The 12-year-old young Cleveland, Ohio boy, Tamir Rice, was playing with a toy with other boys. A 911-caller clarified that he was reporting a situation about a child and suggested that the gun that scared him was possibly a toy, most likely hoping to avoid a situation like another recent murder, the case of 22-year-old John Crawford. It didn’t work.
These frantic callers bring to mind the accusers of 322 years ago in Salem, Massachusetts. Over 150 people were tried for and/or accused of witchcraft; 18 were hanged (murdered.) Eyewitness testimony, then, confirmed the fits and spells of these people in the same way that today’s witnesses identify young men and women as violent. Remember Trayvon? The Robert Zimmerman 911-call had the same pattern of accusation and paranoia as the Salem witch hunters had.
The caller’s accusations should be vetted carefully before being passed on to the police. U.S. citizens are told that the authorities are professionals who are prepared to handle such situations. Citizens are assured that the police are trained effectively to protect and serve. More and more, we hear that these professionals are frightened and worried. They’re fearing unarmed citizens because they, too, see view the accused as violent and dangerous – even at 12 years old.
Thus, in this case, instead of identifying the child as a victim, young Tamir is the subject in most of the headlines that all use that word brandishing, signalling antagonistic actions.
Q13 FOX: ‘Authorities identify 12-year-old shot and killed by police after brandishing fake gun….’

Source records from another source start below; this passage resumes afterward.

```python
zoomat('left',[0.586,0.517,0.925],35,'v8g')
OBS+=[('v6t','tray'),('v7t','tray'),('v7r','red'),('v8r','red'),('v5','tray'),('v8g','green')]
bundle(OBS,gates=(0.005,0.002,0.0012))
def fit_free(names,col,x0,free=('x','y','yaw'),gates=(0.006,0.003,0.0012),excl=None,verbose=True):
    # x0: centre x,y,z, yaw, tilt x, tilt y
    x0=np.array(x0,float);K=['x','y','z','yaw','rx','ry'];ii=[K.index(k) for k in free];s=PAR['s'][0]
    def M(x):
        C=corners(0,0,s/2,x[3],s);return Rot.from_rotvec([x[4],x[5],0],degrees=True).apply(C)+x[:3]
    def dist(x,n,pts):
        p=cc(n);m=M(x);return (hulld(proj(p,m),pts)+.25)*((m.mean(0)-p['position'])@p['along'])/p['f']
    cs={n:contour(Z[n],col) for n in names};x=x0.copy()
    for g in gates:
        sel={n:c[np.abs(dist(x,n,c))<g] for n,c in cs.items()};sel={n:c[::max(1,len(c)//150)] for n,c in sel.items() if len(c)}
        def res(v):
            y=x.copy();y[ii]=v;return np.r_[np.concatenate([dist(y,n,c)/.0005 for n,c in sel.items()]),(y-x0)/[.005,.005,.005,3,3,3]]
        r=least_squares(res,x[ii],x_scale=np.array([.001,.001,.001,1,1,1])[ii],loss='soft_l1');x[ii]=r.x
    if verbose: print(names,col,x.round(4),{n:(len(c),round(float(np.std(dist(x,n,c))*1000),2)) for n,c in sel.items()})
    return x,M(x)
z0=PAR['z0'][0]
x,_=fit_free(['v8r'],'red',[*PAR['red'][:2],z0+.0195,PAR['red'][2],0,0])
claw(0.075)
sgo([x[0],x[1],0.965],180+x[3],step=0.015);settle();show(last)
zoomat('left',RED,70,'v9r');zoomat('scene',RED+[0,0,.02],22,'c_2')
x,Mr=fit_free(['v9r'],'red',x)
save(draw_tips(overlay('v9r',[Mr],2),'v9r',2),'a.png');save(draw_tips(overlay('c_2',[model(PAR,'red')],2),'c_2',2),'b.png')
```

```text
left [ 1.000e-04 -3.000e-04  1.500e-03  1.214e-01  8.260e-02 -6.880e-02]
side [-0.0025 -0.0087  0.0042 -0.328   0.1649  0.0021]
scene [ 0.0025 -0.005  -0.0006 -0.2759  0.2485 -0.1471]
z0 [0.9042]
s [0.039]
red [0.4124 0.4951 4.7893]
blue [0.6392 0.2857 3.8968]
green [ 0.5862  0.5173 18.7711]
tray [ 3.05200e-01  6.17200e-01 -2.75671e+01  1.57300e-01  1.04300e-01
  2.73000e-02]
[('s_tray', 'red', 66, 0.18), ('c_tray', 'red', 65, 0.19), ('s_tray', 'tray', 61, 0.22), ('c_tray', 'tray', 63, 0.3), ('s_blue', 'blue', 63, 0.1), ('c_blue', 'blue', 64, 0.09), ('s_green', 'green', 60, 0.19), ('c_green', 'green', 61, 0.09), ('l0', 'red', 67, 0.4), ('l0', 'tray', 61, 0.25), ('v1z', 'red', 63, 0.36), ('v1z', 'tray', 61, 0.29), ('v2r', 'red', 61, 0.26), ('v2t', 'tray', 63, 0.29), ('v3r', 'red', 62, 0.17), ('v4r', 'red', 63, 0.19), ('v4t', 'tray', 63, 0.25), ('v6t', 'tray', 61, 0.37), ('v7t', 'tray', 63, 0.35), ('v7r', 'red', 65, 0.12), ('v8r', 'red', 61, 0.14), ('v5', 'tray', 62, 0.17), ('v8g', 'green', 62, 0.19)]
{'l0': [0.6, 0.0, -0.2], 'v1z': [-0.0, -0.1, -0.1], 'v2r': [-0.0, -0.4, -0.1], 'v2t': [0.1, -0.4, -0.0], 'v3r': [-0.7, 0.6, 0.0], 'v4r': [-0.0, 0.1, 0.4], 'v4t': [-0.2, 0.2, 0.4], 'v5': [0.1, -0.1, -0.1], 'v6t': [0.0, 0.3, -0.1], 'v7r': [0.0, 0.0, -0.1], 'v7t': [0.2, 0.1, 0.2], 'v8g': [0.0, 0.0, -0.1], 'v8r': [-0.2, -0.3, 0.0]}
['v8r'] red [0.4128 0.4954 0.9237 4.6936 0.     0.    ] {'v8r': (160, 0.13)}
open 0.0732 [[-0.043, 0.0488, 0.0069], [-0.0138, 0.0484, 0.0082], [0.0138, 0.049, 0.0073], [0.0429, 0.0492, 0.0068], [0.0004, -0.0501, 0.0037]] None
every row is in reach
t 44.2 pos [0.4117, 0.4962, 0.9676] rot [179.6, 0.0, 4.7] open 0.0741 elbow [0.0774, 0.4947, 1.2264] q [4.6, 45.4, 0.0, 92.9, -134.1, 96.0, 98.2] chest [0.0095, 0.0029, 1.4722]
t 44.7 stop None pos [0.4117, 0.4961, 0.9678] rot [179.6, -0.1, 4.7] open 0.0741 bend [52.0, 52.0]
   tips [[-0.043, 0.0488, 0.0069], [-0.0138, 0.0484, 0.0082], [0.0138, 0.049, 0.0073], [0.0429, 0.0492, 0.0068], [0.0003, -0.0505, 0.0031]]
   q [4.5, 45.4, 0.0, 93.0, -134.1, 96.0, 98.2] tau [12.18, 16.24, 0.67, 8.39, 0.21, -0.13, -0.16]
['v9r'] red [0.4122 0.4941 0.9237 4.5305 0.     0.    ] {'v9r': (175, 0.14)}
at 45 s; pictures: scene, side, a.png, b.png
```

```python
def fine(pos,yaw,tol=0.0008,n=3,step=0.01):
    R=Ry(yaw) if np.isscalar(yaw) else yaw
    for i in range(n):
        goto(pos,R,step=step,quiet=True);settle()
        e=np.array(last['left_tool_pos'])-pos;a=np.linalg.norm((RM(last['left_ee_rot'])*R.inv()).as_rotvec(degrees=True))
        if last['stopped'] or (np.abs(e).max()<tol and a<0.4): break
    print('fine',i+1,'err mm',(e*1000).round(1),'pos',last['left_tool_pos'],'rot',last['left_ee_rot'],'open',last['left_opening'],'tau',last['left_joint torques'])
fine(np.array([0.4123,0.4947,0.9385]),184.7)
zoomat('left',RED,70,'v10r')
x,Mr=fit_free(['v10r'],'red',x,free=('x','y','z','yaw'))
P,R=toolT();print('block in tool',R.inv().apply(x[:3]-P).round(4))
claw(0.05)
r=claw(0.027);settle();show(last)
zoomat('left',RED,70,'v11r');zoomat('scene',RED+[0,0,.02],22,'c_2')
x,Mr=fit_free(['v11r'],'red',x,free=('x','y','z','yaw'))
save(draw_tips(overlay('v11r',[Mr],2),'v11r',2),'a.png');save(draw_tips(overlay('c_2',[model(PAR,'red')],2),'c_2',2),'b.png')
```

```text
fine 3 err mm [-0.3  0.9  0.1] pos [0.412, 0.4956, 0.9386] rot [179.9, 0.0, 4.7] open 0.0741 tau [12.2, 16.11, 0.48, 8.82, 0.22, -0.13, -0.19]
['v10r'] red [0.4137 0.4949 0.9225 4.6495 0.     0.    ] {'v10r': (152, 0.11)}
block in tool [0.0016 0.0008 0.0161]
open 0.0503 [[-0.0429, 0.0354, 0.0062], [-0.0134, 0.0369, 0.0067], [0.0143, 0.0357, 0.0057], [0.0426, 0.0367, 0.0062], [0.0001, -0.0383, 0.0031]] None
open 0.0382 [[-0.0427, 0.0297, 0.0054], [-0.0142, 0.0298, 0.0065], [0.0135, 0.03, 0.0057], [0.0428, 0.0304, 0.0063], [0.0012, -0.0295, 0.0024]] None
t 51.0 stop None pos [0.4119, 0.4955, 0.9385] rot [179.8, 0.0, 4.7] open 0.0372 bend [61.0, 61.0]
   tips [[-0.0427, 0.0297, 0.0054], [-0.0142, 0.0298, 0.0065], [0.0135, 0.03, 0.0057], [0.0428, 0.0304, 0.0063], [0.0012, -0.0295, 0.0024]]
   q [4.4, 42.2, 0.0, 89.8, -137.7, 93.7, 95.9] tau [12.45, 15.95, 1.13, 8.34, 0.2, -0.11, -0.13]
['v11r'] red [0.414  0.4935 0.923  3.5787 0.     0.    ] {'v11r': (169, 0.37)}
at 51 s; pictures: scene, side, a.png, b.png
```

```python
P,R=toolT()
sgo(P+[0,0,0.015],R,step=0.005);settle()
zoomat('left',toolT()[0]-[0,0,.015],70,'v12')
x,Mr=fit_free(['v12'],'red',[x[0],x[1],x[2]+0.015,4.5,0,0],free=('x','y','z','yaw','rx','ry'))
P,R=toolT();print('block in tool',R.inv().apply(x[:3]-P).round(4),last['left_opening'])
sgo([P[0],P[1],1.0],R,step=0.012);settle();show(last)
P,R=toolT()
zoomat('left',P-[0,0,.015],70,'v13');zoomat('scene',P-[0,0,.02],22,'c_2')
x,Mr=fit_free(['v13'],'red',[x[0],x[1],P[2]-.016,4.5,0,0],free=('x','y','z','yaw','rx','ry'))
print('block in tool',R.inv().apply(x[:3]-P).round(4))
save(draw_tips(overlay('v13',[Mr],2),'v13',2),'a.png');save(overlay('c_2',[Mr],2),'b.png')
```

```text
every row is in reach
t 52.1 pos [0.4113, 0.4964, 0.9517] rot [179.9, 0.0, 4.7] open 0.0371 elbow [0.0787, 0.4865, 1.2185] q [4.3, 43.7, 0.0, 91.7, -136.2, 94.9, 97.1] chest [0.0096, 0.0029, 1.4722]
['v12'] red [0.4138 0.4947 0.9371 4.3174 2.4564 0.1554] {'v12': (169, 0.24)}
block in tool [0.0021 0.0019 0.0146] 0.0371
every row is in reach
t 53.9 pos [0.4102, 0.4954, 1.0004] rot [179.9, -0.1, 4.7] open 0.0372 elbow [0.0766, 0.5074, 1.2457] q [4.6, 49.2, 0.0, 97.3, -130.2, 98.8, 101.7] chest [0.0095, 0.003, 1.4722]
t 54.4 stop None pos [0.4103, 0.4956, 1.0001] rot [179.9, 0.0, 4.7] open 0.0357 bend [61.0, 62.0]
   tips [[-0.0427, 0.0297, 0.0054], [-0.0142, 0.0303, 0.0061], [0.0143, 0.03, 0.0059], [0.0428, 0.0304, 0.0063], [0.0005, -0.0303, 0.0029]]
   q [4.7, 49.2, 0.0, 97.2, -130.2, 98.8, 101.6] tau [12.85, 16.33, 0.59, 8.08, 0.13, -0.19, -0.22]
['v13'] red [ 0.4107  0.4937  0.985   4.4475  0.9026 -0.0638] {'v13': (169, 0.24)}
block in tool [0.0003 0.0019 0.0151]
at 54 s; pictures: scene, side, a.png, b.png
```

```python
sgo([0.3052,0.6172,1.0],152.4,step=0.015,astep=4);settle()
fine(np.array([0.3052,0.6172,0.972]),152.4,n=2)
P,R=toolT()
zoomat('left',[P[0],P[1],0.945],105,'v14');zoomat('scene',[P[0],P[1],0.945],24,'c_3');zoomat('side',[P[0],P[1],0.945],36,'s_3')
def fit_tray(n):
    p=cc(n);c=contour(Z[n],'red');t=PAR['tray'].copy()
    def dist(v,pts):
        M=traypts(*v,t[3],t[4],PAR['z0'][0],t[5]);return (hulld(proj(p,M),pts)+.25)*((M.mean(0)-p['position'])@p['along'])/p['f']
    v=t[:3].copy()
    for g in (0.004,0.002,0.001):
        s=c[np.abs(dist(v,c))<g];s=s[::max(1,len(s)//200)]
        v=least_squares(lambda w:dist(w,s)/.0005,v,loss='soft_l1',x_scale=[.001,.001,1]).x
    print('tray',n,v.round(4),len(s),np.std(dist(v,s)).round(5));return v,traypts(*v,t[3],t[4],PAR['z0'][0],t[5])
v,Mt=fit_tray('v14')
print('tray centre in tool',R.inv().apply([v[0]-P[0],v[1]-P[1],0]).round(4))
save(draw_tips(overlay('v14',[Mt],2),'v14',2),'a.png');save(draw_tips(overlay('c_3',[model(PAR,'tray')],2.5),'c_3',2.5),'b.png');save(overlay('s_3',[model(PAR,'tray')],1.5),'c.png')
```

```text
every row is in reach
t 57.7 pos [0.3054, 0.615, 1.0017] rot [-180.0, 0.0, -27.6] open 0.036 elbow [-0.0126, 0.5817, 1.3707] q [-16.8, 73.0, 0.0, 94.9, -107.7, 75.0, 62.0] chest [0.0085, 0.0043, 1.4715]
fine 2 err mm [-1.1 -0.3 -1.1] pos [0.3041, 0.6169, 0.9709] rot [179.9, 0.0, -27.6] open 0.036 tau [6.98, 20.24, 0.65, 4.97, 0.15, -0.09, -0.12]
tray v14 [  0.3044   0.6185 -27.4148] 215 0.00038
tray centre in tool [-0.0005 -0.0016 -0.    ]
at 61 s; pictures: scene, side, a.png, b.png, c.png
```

AL.com: ’12-year-old brandishing fake gun is shot and killed by Cleveland police officer….’
Each of those stories begins with the 12-year-old, as if he were an instigator; only the Cleveland Blaze refers to him as a boy. Yet, by all reports, the toy gun was in the young boy’s waistband. It’s doubtful that he expected a rookie cop to approach him and shoot him twice in the torso. It’s more likely that he was afraid.
According to the police report,
Tomba said one officer fired twice after the boy pulled the fake weapon from his waistband but had not pointed it at police. The boy did not make any verbal threats, but he grabbed the replica handgun after being told to raise his hands, Tomba said.
Video in both Rice’s and Crawford’s case shows that neither the young boy nor the young man walked around intentionally scaring or hurting other shoppers. They couldn’t fire these guns (obviously, they were toys.) But the more the images of the scary, violent black men saturate the media and the more they are designated the offender even when they’re going to get Skittles or play with friends at a community center, the more eyewitnesses will call with accusations, certain of fits and spells. For those who believe that language doesn’t matter, just turn the statement around. “Armed police shoot and kill unarmed 12-year-old playing with toy.”